Identifiability of the unrooted species tree topology under the coalescent model with time-reversible substitution processes, site-specific rate variation, and invariable sites
Julia Chifman, Laura Kubatko

TL;DR
This paper proves that the unrooted species tree topology can be generically identified from DNA sequence data under a coalescent model with time-reversible substitutions, rate variation, and invariable sites, addressing key inference challenges.
Contribution
It establishes the formal identifiability of the unrooted species tree topology under complex evolutionary models, which was previously unproven.
Findings
Unrooted species tree topology is identifiable from sequence data.
Identifiability holds under models with rate variation and invariable sites.

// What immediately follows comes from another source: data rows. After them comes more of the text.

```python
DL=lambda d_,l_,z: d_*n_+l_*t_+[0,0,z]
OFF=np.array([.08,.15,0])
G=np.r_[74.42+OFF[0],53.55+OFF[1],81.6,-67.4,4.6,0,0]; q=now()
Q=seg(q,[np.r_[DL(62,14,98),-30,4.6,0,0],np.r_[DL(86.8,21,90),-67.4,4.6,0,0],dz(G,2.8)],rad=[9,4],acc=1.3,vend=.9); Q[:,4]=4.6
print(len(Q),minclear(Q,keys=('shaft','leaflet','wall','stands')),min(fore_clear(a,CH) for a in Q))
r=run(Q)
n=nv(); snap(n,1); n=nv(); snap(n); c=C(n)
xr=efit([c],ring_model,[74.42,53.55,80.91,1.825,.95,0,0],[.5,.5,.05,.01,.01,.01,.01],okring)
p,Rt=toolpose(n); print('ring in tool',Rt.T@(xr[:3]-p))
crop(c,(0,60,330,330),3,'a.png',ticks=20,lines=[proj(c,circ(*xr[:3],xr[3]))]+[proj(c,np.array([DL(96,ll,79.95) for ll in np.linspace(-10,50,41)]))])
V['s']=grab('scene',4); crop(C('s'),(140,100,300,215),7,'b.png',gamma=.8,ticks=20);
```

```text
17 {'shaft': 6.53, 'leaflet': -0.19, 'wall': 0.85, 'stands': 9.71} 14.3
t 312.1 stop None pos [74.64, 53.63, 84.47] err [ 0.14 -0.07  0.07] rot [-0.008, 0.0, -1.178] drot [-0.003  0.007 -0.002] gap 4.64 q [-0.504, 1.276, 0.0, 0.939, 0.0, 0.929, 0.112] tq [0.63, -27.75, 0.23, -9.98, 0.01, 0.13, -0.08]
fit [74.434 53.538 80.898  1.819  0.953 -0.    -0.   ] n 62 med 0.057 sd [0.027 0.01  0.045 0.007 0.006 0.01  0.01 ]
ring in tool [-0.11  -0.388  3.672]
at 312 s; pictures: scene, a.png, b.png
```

Provides theoretical foundation for phylogenetic inference methods.
Abstract
The inference of the evolutionary history of a collection of organisms is a problem of fundamental importance in evolutionary biology. The abundance of DNA sequence data arising from genome sequencing projects has led to significant challenges in the inference of these phylogenetic relationships. Among these challenges is the inference of the evolutionary history of a collection of species based on sequence information from several distinct genes sampled throughout the genome. It is widely accepted that each individual gene has its own phylogeny, which may not agree with the species tree. Many possible causes of this gene tree incongruence are known. The best studied is incomplete lineage sorting, which is commonly modeled by the coalescent process. Numerous methods based on the coalescent process have been proposed for estimation of the phylogenetic species tree given DNA sequence…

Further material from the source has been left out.